ICI ON NOIE LES ALGÉRIENS, 17 OCTOBRE 1961 - LA CRITIQUE
Sous les matraques, la Seine

- Réalisateur : Adi, Yasmina
- Genre : Documentaire, Historique
- Nationalité : Français
- Date de sortie : 19 octobre 2011
Durée : 1h30mn
Un documentaire absolument essentiel revenant sur une page sombre de notre histoire nationale, témoignages accablants et documents d’époque à l’appui. Indispensable.
L’argument : A l’appel du Front de libération nationale (F.L.N.), des milliers d’Algériens venus de Paris et de toute la région parisienne, défilent, le 17 octobre 1961, contre le couvre-feu qui leur est imposé. Cette manifestation pacifique sera très sévèrement réprimée par les forces de l’ordre.
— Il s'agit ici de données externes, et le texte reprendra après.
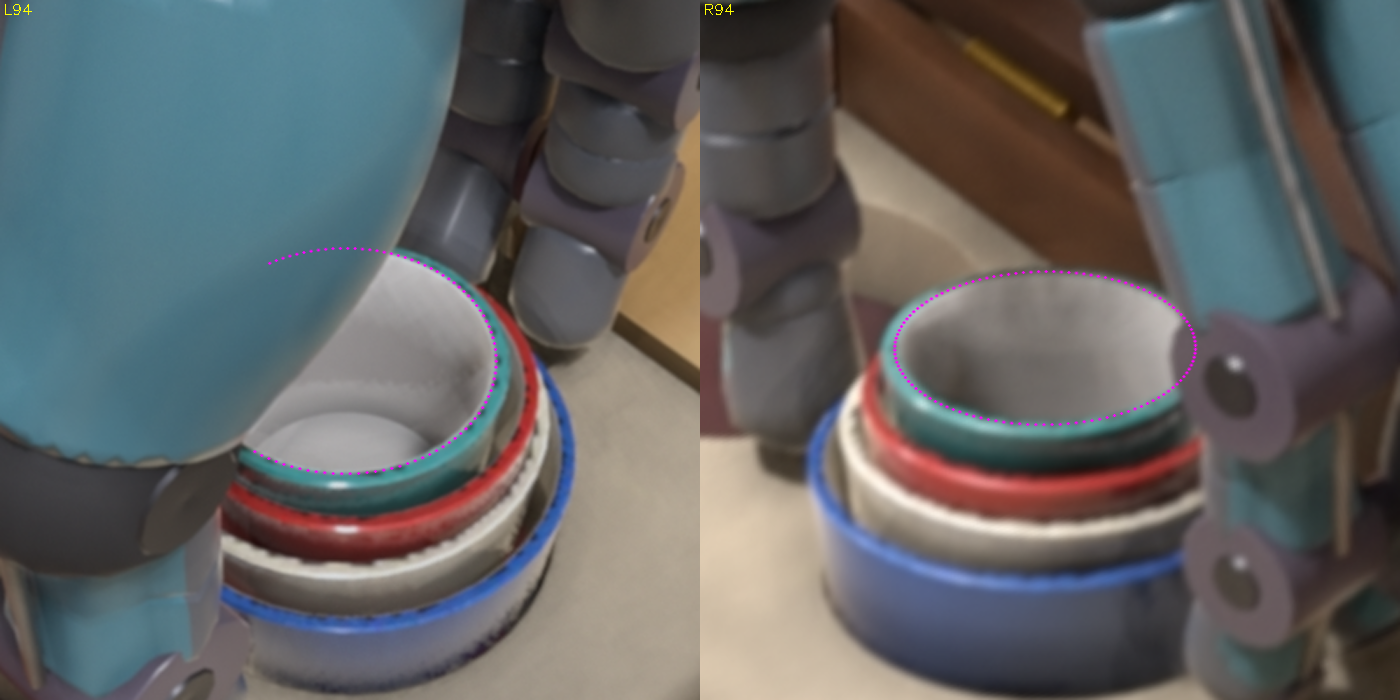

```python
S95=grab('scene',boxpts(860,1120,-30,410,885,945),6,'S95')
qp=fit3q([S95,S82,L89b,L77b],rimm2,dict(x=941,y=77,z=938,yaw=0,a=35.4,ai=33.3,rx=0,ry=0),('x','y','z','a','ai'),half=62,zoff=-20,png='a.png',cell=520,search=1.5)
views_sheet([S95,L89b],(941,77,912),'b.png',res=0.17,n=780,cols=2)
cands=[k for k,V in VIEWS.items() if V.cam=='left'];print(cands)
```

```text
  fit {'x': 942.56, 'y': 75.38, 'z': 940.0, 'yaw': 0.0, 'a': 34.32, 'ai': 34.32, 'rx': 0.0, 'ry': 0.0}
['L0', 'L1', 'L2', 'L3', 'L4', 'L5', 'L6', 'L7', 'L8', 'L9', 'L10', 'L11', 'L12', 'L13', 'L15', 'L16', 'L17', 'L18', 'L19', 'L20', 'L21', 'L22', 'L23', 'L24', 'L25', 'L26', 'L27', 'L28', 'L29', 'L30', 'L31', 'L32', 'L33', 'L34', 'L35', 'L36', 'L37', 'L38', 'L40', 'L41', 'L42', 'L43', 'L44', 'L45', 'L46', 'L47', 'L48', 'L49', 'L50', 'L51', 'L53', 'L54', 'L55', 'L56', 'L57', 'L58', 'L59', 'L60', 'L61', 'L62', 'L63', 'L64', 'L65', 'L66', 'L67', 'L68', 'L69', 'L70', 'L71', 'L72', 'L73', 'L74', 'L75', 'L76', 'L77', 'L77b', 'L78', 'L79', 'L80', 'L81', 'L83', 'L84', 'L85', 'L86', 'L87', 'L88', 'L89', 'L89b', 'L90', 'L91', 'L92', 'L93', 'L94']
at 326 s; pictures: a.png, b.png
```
50 ans après, la cinéaste met en lumière une vérité encore taboue. Mêlant témoignages et archives inédites, histoire et mémoire, passé et présent, le film retrace les différentes étapes de ces événements, et révèle la stratégie et les méthodes mise en place au plus haut niveau de l’Etat : Manipulation de l’opinion publique, récusation systématique de toutes les accusations, verrouillage de l’information afin d’empêcher les enquêtes...
Notre avis : Le 17 octobre 2011 sera l’occasion de commémorer le cinquantième anniversaire d’un événement historique peu glorieux de notre histoire nationale. Effectivement, en cet automne 1961, quelques mois seulement avant la fin de la guerre d’Algérie, un nombre considérable d’Algériens sont descendus dans la rue à l’appel du FLN (Front de Libération Nationale) afin de protester contre le couvre-feu imposé aux Algériens vivant dans la capitale française. Face à l’afflux de manifestants, la police et les CRS ont alors mené une terrible répression qui ne trouve guère d’antécédent si ce n’est durant la Seconde Guerre mondiale. Gagnées par la fièvre du conflit qui se déroule alors dans la colonie algérienne, les forces de l’ordre dispersent les manifestants à coups de matraque et vont même jusqu’à jeter dans la Seine une soixantaine d’Algériens qui ne savent pas nager. Ils en profitent aussi pour procéder à des arrestations massives et même à des expulsions vers l’Algérie. Longtemps resté caché au grand public, puis volontairement escamoté des programmes scolaires (l’épisode est toujours absent de certains manuels d’histoire de Terminale alors que la décolonisation est au programme), l’événement honteux est aujourd’hui davantage connu en raison d’une multiplication de films de fiction et de documentaires. Parmi eux, Ici, on noie les Algériens est sans doute l’un des meilleurs.
Rompue à l’exercice, la documentariste Yasmina Adi a déjà réalisé pour la télévision un excellent L’autre 8 mai 1945 - Aux origines de la guerre d’Algérie qui rappelait la répression menée par la France le jour même de la victoire pour contrer les volontés indépendantistes du peuple algérien. Elle se penche cette fois-ci avec talent sur l’épisode de 1961 et le résultat final fait froid dans le dos. Utilisant avec raison des sources officielles (émissions radiophoniques et coupures d’une presse sous contrôle) qu’elle confronte aux témoignages de gens ayant vécu l’événement, elle dresse un état des lieux glaçant de la France d’alors. Si les témoignages des femmes des victimes étaient indispensables, on est davantage séduit par les points de vue des anciens manifestants eux-mêmes, ainsi que ceux des médecins français qui ont accueilli les blessés dans les hôpitaux. On est également surpris par l’ampleur de la répression menée plusieurs jours après la manifestation. Ainsi, le maintien en détention de milliers de personnes dans le Palais des Sports réquisitionné pour l’occasion nous rappelle immédiatement l’épisode de la rafle du Vel’d’Hiv’, autre heure sombre de l’histoire de la police française. Et que dire des expulsions menées tambour battant si ce n’est qu’elles nous font songer aux charters de clandestins qui partent encore de nos jours.
Chronique du racisme le plus abject, Ici on noie les Algériens est tout simplement un documentaire indispensable.